There you’ll find a group of dedicated skateboarders with greying hair and the wisdom not to push the boundaries like they did when they were teenagers. Sprained wrists and fractured ankles don’t heal as easily when you’re multiple decades past high school graduation, after all. That said, the group of men, who call themselves ‘the Old Man’s Skateboarding Club’ shred hard, and even though most are solidly middle age, in their 40 and early 50s, they are pulling the kind of tricks that turn the heads of onlookers of any age. 

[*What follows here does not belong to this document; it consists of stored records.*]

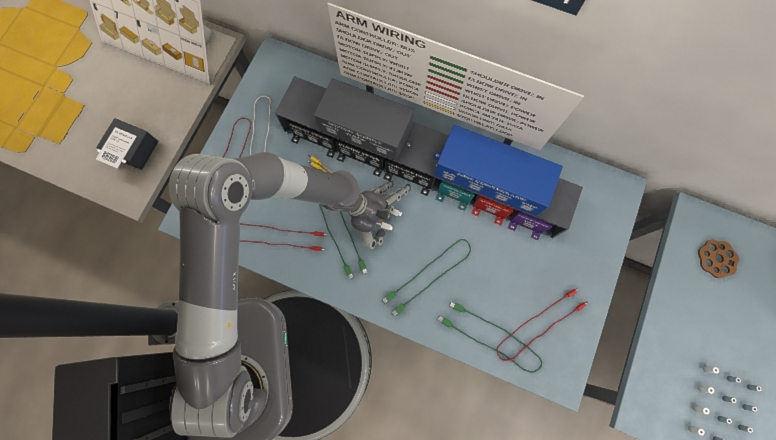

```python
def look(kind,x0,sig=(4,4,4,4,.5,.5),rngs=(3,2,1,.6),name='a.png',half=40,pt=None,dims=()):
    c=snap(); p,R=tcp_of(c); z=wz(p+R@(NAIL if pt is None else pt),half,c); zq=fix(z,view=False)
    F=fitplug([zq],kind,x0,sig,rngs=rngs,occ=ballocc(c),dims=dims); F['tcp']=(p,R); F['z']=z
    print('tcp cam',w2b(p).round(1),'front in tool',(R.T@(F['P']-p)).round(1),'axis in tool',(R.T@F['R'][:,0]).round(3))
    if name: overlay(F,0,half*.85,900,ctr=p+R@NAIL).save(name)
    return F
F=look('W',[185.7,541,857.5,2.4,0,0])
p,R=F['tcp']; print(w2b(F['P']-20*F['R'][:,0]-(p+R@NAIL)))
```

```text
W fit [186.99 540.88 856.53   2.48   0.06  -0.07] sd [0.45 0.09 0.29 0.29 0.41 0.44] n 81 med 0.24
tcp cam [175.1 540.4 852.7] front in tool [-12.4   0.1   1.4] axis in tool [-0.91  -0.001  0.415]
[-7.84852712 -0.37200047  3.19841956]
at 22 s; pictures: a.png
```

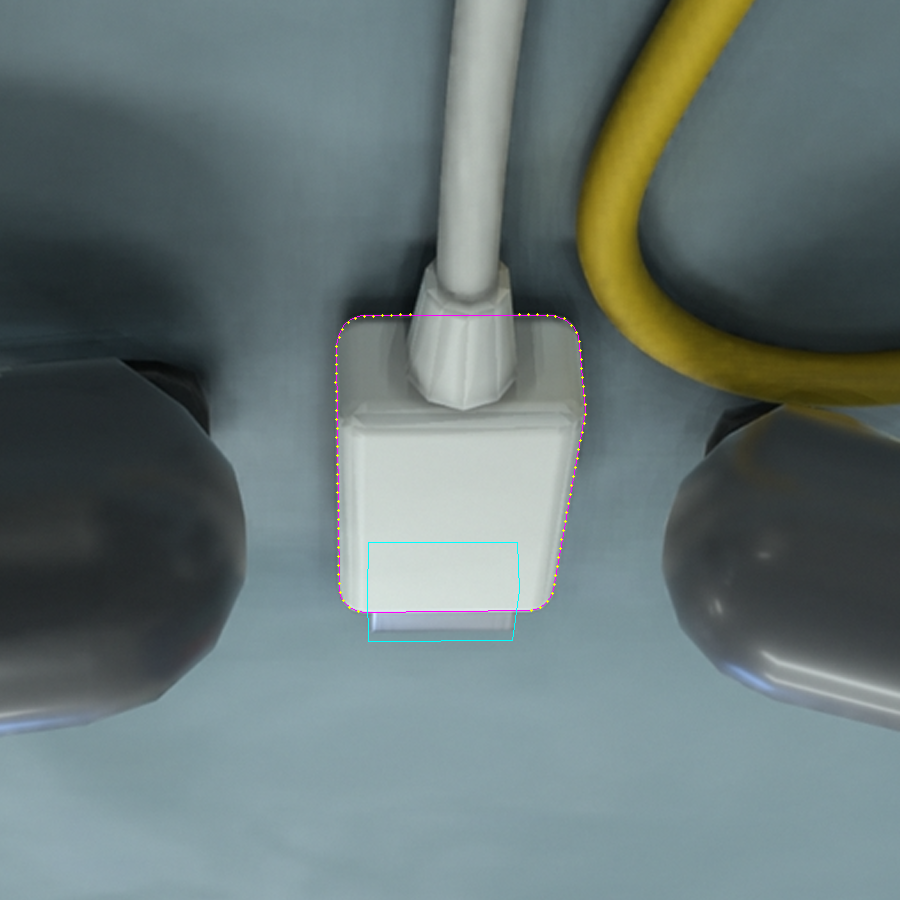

The oldest skater is 60 and he rides perhaps the hardest of all, outlined club member Andre Kreutzer.

“Skateboarding is not just for the young folks. It’s easy, it keeps you moving and it’s fun,” Kreutzer told the Pioneer. “When people see us out there, on a Sunday morning, most of them think it’s pretty cool that we’re still doing what we’re doing.”

The club numbers about eight people, although on any given Sunday you usually only find three or four of them in the skatepark. That’s because when you’re a teenager who have all the free time in the world to hang out at a skatepark, but when you’re in your 40s, most people have to squeeze skateboarding time in amongst adult responsibilities.

“Most of us have kids, families, careers — the usual juggle,” said Kreutzer. Hence the Sunday morning 9 a.m. meeting time; it’s perhaps the best time of week for a busy dad to sneak out of the house for an hour or so of skateboarding. Or a busy mom – Kreuzter emphasized that although the club is all male at the moment, it is certainly open to women as well.

The club began organically, when Kreutzer bumped into Jeff Collins (the 60-year old skater) at the skate park. “We started skating together and it grew from there,” explained Kreutzer. “It seems we keep finding more people.”

Most of the Old Man’s Skateboarding Club members, including both Kreutzer and Collins, skateboarded heavily in their youth, left the pursuit at some point in their 20’s, and have since returned to it in recent years, in part inspired by their own kids.

Are they more cautious than before?

“You do get a bit wiser in old age and you don’t skateboard the same way. You’re going for ‘smooth’ rather than ‘epic’,” explained Kreutzer with a chuckle. 

“I’m not as reckless as I was once,” conceded Collins.

But Collins was quick to add, on the other hand, that “there is still an adrenaline rush. There are not a lot of things you can do when you are older that make you feel like you are 20 again, like skateboarding does.”

Collins told the Pioneer he thinks skateboarding in your 60s is no different than playing hockey, or for that matter skiing or playing golf, in your 60s. “It keeps you active, like anything else. You keep moving, you keep healthy,” he said. 

Anybody interested in joining the club is welcome to show up at the MNAP skate park at roughly 9 a.m. on Sunday mornings.